I'm sure that the color fakes a story just like Barbie's boobs fake Ken's attraction.
Don't blame me if the darkness reminds me that I'm alone and
when I see you there I can't help but think that isn't true anymore.

Whatever it is, there's no resignations for this career.
You can't walk back to make progress, or strum
backwards to make a beautiful chord.
So, as much as I hate to admit it,
I think I'm in love with a rock star.

Dirty Laundry

Days have gone by since I've moved from this spot.
Alone on my bed, the ceiling fan mesmerizes me,
as do your eyes, as I stare, content with the time
never moving past now, stuck at five past two.

But my closet stays open, calling for me to wake up.
Wake up and realize, the time spent looking in your eyes
is wasted time, useless while my dreams disintegrate.
Tell me it's too late to go back, no time to erase mistakes.

These are mistakes not even Wite Out can correct.
The stains on this tshirt are too much for OxiClean.
They'll accumulate until they've become one with the fabric.
Mistakes that become who I am, never to be forgotten.
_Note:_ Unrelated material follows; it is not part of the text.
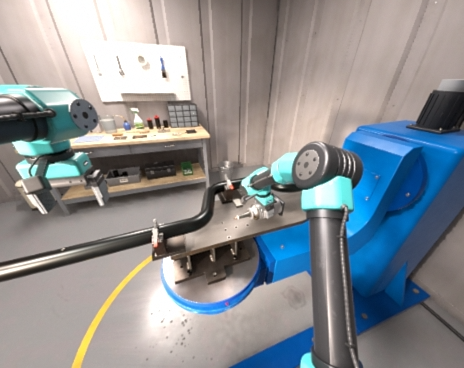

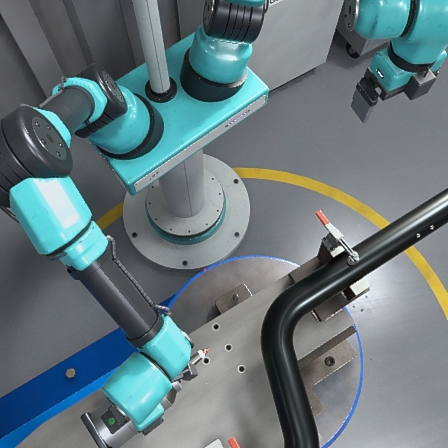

One of these days I'll pick myself up, decide that my
mistakes are too much of who I am, I can be better.
I promise I can be better, and you know I'll stay true.
One of these days I'll decide it's time to change.

Friday, March 27, 2009

Fall

A rush of wind whips past me.
I feel weightless for a moment,
but it never seems to satisfy
my devoir to feel solid ground.

Falling into God knows where,
I never seem to touch the bottom.
Never sense the relief of knowing
I'm safe where I belong.

I plunge but never feel the ground.
Why is all the pain on the way down?
It seems too masochistic to admit.
I want to hit rock bottom, just once.

The terrain is rough, I'm so close
I can see the ridges of rocks
so sharp, threatening to kill.
I almost lust for the affliction.

Let me fall to the depths of desire.
Let my actions take me where they may.
I need to feel the warmth of earth
even if it leads to a certain, unsought fate.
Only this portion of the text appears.